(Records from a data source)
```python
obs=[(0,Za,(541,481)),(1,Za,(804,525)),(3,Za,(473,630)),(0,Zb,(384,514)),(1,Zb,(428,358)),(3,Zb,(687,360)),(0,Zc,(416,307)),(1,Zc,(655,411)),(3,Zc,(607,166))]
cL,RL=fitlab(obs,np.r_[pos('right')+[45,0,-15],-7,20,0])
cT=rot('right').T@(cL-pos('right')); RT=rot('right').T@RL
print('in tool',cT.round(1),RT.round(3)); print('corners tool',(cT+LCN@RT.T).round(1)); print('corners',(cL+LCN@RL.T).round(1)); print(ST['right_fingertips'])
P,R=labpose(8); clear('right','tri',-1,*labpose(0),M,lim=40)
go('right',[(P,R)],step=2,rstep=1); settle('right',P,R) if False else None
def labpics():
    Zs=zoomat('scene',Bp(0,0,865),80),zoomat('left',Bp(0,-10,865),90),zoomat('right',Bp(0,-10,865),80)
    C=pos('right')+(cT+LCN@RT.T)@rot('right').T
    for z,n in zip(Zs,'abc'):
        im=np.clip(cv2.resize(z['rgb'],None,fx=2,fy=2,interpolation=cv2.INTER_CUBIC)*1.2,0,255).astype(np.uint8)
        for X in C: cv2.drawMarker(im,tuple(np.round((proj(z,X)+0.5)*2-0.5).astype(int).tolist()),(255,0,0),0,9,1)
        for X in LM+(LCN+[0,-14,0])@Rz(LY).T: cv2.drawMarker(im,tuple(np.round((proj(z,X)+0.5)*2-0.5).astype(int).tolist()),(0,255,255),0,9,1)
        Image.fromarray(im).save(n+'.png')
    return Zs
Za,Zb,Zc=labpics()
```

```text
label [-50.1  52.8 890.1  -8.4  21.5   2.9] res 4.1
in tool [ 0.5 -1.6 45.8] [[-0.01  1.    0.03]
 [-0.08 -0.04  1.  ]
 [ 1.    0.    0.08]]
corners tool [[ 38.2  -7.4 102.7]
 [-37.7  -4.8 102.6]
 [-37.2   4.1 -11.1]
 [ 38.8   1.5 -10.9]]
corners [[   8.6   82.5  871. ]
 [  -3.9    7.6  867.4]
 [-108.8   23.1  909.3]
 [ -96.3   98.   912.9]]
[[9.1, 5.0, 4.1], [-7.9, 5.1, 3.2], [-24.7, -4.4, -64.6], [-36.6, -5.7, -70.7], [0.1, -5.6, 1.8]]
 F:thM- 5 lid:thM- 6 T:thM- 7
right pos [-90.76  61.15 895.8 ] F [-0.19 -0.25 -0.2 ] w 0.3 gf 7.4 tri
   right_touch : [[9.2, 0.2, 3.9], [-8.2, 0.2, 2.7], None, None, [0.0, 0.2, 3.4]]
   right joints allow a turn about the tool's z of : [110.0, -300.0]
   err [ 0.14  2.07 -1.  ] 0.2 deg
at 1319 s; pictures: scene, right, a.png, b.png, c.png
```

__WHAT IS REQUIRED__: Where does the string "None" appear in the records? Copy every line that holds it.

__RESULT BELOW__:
go('right',[(P,R)],step=2,rstep=1); settle('right',P,R) if False else None
        im=np.clip(cv2.resize(z['rgb'],None,fx=2,fy=2,interpolation=cv2.INTER_CUBIC)*1.2,0,255).astype(np.uint8)
   right_touch : [[9.2, 0.2, 3.9], [-8.2, 0.2, 2.7], None, None, [0.0, 0.2, 3.4]]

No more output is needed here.